Ja kocham sowją mamę, jest wspaniała, chciałabym być taką żoną i matką jak moja mama. Nigdy w życiu nie odczulam braku jej miłości ani tego że jej rady mogłyby być niepotrzebne. Moja mama nigdy nie była nadopiekuncza, nie całowała nas w kazde skaleczenie i otarcie, była i jest po prostu dobra i sprawiedliwa, dbała zawsze o to żebyśmy byli zdrowi, najedzeni, szczęśliwi, jak trzeba było to dostaliśmy karę. Żyłyśmy raczej jak kolezanki, mogłam i nadal mogę jej o wszystkim powiedzieć, chcę jej o wszystkim mówić, ona zawsze mnie wysłucha. I wcale nie czekam na jej rady, bo ona się z nimi w ogóle nie narzuca, stara się raczej nie wtrącać, wie że wychowała mnie tak że sama podejmuję decyzje najlepsze dla mnie.
Jak urodziłam dziecko oczywiscie przyjechała do szpitala 120km obejrzeć wnuczkę, była szczęśliwa, a później zadzwoniła po 3 dniach zapytac jak sie czujemy i powiedziała mi że nie będzie mi się narzucać bo jej też nikt na silę nie doradzał i tak było najlepiej, po prostu jak potrzebuję o cos zapytac to mam dzwonić. Taki mamy układ i jest najwspanialszy. Mama się nie wtrąca, a ja jak mam jakies pytanie to dzwonię i pytam, zawsze moge na niej polegac. Ona wie że ją kocham ja wiem że ona kocha mnie.
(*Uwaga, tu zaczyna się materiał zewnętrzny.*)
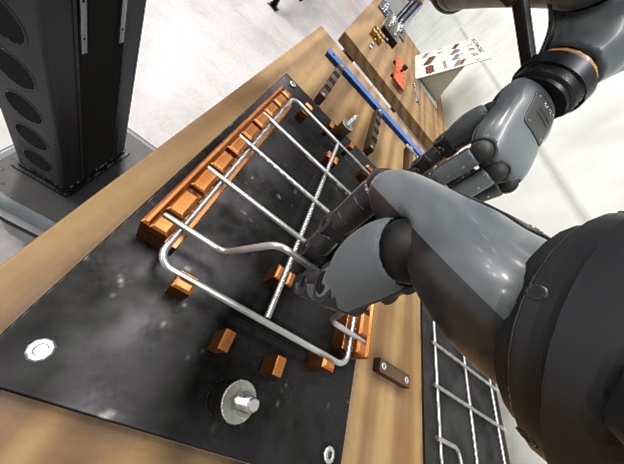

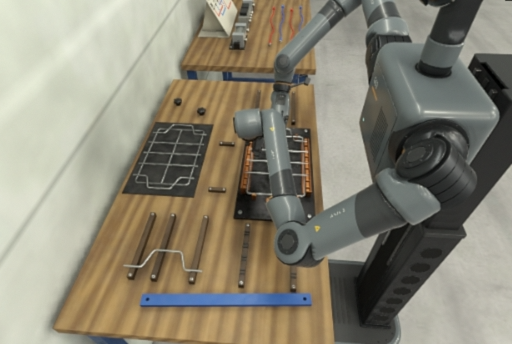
Jedyne czego żałuję to ze bylam dla niej okropna jak byłam nastolatką, niezle awanturki jej urządzałam o to ze nie będę sprzątac albo chcę jakiś drogi ciuch, teraz mi wstyd, rodzice nie mieli pieniędzy a ja mialam ogromne wymagania, i tak większość z nich spelaniali, nie myślałam w ogole o tym że mój brat i siostra też mają potrzeby, dla mnie liczyłam się tylko ja, głupia nastolatka. Na szczęście butn okresu dohrzewania mam za sobą, ale zarazem i przed sobą bo sama mam córkę :)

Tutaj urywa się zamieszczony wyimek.